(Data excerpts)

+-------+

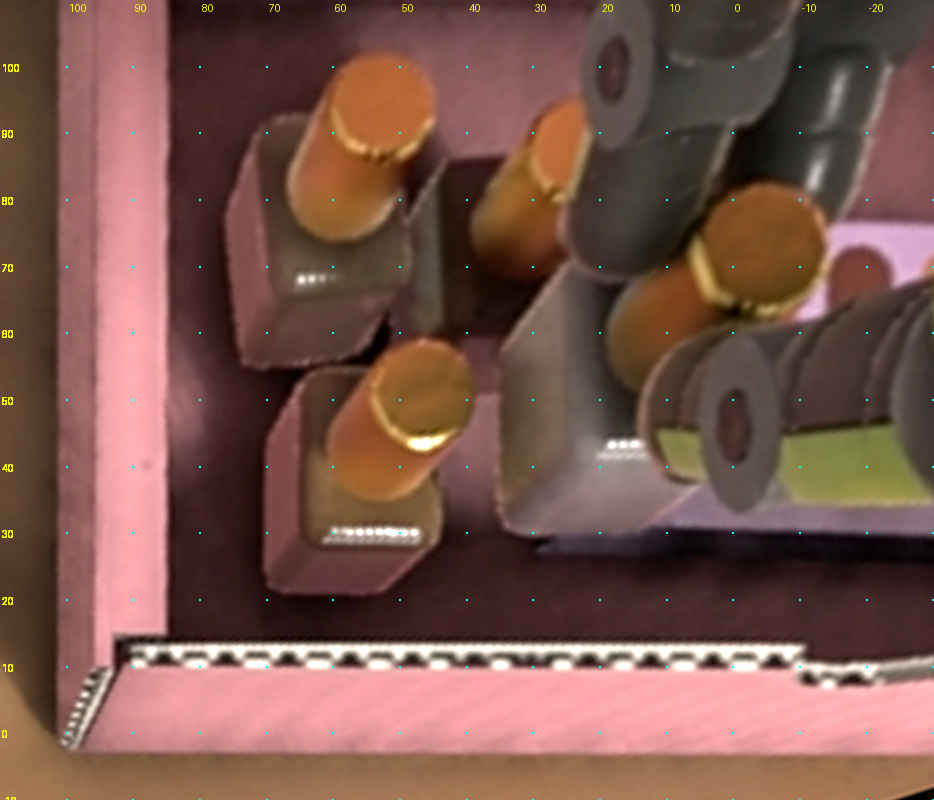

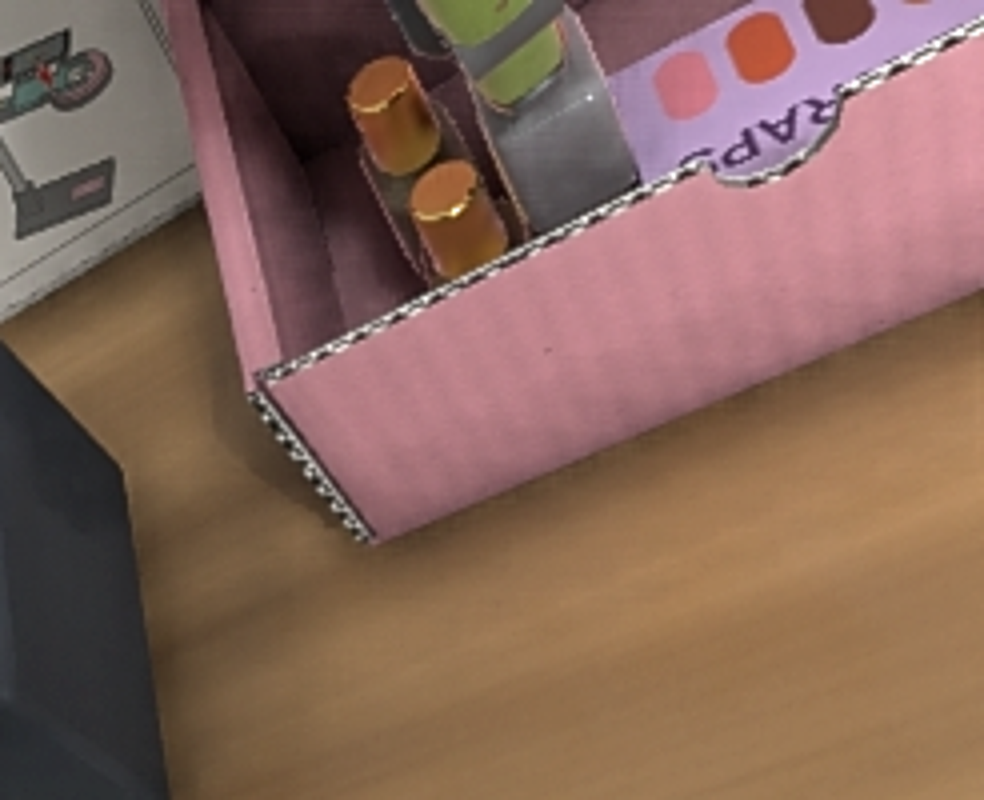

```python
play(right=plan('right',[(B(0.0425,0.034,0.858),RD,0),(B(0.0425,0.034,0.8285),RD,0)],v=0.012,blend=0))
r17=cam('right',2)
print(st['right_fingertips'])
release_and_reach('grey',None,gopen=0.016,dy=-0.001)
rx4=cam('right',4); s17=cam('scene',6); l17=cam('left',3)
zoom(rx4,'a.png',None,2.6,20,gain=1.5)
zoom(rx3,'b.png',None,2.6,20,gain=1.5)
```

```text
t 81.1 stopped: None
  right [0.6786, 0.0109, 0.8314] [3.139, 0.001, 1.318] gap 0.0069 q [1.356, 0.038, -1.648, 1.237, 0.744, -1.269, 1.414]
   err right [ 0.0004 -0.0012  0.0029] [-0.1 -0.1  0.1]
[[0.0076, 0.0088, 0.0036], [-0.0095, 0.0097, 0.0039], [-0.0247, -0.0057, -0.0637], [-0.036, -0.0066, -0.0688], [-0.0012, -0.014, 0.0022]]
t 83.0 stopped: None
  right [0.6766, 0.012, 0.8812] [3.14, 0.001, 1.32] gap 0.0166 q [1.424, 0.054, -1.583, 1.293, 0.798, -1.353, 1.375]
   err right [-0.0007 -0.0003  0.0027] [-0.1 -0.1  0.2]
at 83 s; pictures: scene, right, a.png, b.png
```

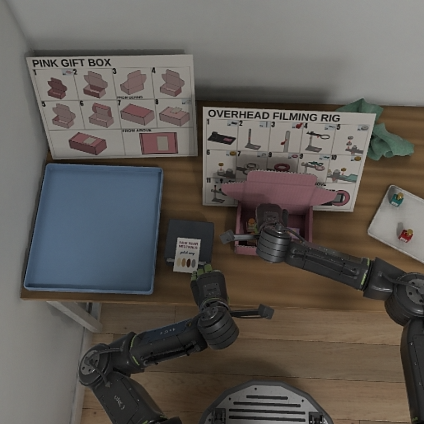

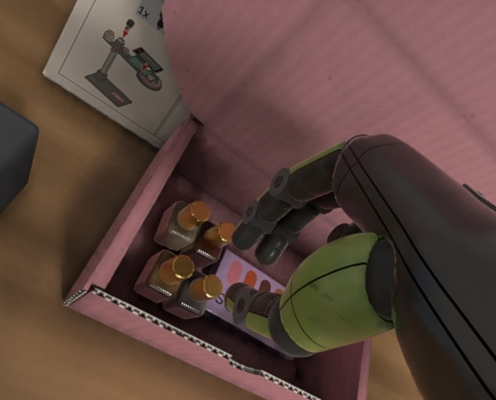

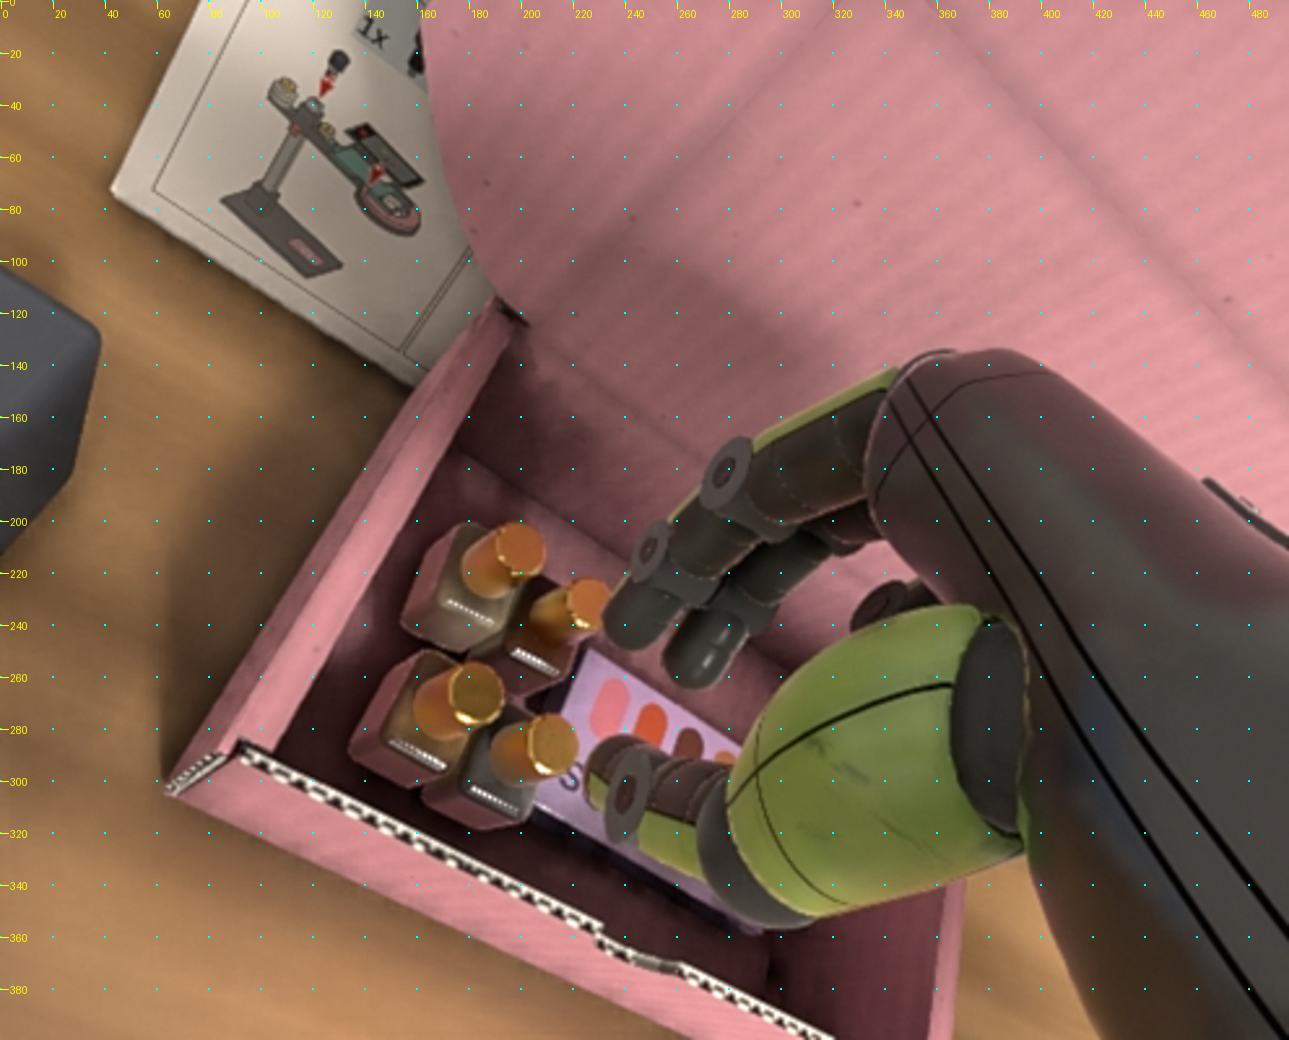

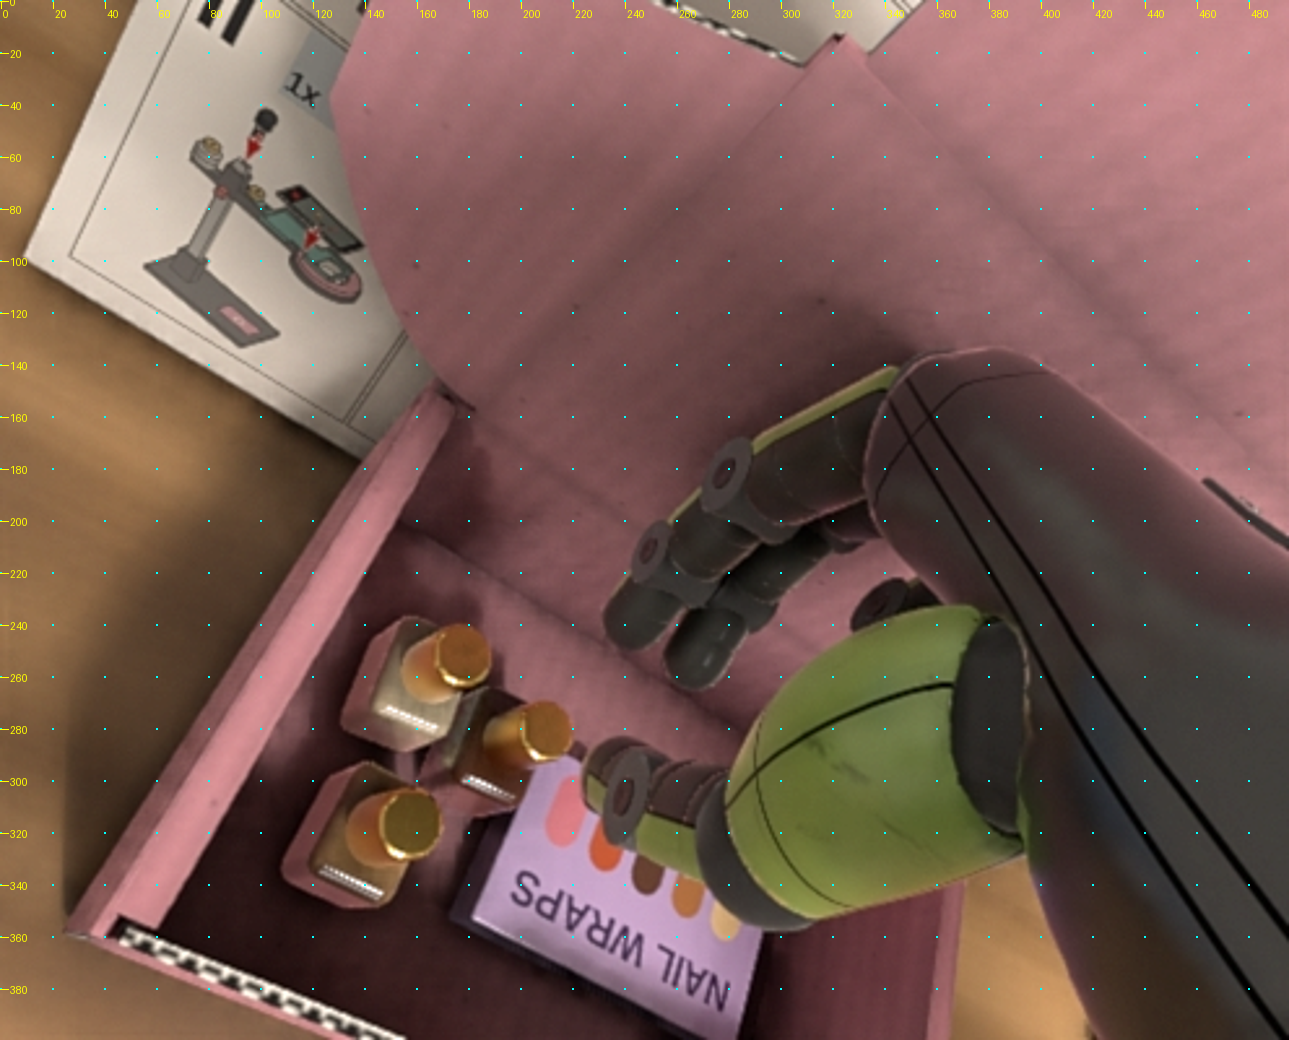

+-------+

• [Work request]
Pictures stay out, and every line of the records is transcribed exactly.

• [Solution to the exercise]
```python
play(right=plan('right',[(B(0.0425,0.034,0.858),RD,0),(B(0.0425,0.034,0.8285),RD,0)],v=0.012,blend=0))
r17=cam('right',2)
print(st['right_fingertips'])
release_and_reach('grey',None,gopen=0.016,dy=-0.001)
rx4=cam('right',4); s17=cam('scene',6); l17=cam('left',3)
zoom(rx4,'a.png',None,2.6,20,gain=1.5)
zoom(rx3,'b.png',None,2.6,20,gain=1.5)
```

```text
t 81.1 stopped: None
  right [0.6786, 0.0109, 0.8314] [3.139, 0.001, 1.318] gap 0.0069 q [1.356, 0.038, -1.648, 1.237, 0.744, -1.269, 1.414]
   err right [ 0.0004 -0.0012  0.0029] [-0.1 -0.1  0.1]
[[0.0076, 0.0088, 0.0036], [-0.0095, 0.0097, 0.0039], [-0.0247, -0.0057, -0.0637], [-0.036, -0.0066, -0.0688], [-0.0012, -0.014, 0.0022]]
t 83.0 stopped: None
  right [0.6766, 0.012, 0.8812] [3.14, 0.001, 1.32] gap 0.0166 q [1.424, 0.054, -1.583, 1.293, 0.798, -1.353, 1.375]
   err right [-0.0007 -0.0003  0.0027] [-0.1 -0.1  0.2]
at 83 s; pictures: scene, right, a.png, b.png
```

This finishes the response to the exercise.